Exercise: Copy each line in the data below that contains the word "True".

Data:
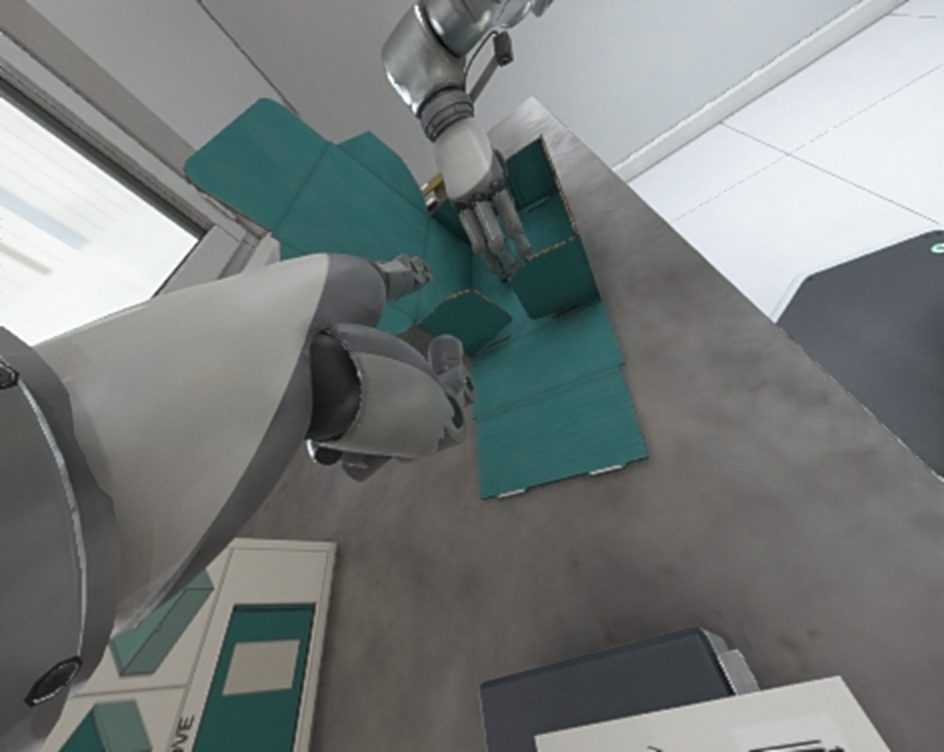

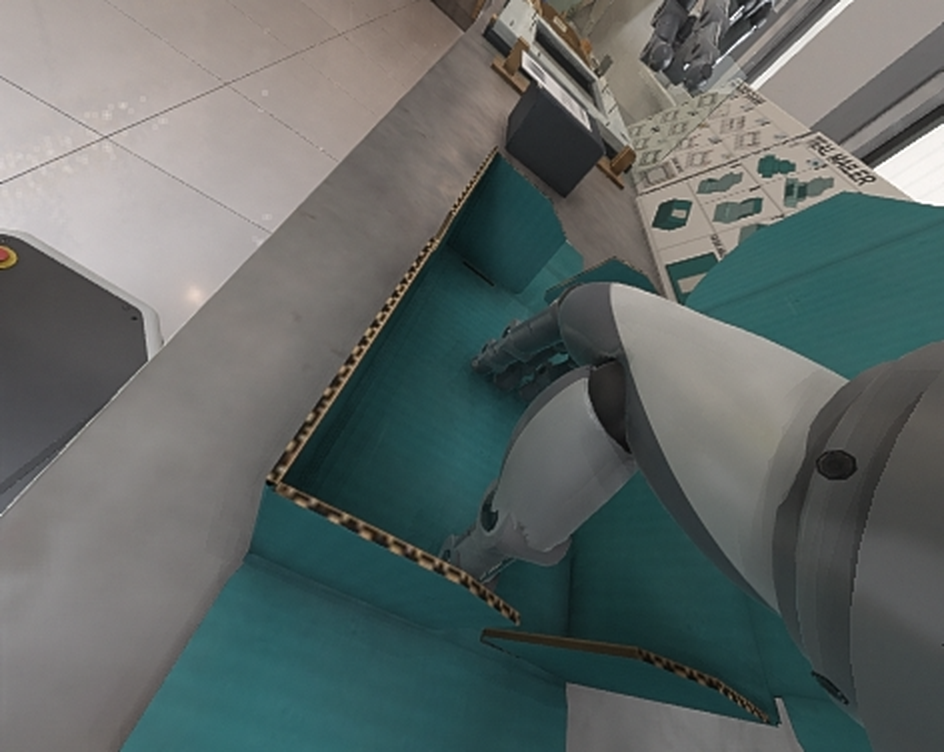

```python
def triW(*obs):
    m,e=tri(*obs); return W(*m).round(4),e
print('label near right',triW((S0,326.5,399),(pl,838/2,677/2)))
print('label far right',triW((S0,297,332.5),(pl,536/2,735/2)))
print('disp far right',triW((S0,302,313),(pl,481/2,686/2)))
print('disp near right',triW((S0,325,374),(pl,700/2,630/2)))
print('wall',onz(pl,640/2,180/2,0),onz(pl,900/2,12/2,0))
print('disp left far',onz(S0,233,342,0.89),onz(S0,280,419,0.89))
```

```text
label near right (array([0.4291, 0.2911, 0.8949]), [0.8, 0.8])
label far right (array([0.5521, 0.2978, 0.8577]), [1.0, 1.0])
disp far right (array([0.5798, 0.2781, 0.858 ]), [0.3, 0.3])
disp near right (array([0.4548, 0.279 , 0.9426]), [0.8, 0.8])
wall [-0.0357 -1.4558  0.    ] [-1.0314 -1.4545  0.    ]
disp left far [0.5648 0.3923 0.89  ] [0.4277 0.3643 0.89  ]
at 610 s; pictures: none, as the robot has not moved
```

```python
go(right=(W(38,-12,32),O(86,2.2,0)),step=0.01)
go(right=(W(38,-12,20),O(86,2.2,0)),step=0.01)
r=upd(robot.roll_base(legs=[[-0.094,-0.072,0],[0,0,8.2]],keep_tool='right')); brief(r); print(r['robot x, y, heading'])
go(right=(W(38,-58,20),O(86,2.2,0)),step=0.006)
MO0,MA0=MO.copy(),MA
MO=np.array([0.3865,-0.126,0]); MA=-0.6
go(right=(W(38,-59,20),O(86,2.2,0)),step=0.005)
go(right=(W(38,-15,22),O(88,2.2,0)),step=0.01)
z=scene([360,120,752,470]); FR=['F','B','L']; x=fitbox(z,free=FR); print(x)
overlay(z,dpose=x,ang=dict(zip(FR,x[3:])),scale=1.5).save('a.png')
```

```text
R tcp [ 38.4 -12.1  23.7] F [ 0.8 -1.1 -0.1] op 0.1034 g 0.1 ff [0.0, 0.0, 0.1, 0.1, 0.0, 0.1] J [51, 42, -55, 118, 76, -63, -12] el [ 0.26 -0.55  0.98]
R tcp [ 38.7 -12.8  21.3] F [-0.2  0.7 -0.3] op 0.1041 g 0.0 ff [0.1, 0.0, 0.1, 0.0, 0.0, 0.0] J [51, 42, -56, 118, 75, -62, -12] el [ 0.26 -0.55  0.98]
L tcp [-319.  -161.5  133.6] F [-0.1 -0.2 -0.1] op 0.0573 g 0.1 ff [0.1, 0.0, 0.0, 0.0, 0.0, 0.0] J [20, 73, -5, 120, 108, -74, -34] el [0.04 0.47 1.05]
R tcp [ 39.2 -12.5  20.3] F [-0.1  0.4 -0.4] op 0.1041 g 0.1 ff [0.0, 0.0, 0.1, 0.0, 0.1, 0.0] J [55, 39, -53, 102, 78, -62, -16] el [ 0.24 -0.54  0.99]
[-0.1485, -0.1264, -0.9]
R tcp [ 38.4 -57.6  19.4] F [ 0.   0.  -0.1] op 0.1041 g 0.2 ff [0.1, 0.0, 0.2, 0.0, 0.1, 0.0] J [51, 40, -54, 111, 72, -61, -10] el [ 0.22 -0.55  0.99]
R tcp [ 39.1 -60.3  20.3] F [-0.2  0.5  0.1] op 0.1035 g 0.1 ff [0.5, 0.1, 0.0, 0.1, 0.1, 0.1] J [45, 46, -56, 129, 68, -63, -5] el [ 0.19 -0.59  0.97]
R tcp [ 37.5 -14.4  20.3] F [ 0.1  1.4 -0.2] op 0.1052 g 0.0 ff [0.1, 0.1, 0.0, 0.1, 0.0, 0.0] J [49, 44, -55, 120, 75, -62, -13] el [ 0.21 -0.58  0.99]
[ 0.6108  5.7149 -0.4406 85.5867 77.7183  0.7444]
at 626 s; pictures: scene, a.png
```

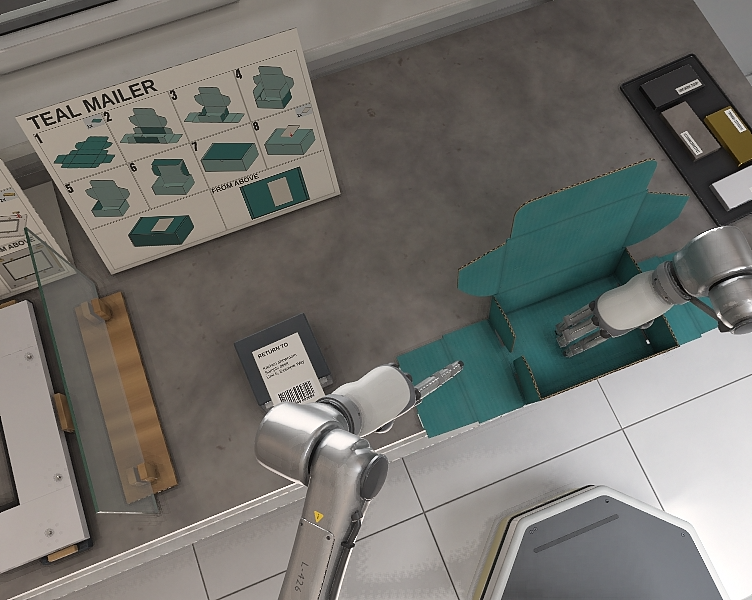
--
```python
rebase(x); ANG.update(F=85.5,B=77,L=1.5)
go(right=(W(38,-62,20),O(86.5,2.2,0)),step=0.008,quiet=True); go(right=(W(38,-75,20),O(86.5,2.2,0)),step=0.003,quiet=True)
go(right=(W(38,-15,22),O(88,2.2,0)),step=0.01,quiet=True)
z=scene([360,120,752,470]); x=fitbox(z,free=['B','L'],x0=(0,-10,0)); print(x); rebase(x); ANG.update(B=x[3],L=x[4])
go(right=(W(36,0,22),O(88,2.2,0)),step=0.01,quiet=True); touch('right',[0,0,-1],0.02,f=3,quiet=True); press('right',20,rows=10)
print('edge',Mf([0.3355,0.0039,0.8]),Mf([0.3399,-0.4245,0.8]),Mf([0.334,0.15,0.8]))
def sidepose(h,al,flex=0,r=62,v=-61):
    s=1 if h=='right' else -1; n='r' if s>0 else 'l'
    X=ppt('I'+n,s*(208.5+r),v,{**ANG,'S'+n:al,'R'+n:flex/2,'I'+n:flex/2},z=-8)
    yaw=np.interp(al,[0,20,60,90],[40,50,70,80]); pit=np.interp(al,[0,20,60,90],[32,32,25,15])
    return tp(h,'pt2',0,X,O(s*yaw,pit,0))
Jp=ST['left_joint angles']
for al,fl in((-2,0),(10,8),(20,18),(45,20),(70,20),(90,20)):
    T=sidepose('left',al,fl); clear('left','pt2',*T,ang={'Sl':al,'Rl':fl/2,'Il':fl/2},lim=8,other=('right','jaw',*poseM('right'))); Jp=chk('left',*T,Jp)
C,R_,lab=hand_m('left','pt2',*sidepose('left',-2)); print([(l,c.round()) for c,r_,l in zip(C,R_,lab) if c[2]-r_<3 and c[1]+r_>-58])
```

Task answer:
go(right=(W(38,-62,20),O(86.5,2.2,0)),step=0.008,quiet=True); go(right=(W(38,-75,20),O(86.5,2.2,0)),step=0.003,quiet=True)
go(right=(W(38,-15,22),O(88,2.2,0)),step=0.01,quiet=True)
go(right=(W(36,0,22),O(88,2.2,0)),step=0.01,quiet=True); touch('right',[0,0,-1],0.02,f=3,quiet=True); press('right',20,rows=10)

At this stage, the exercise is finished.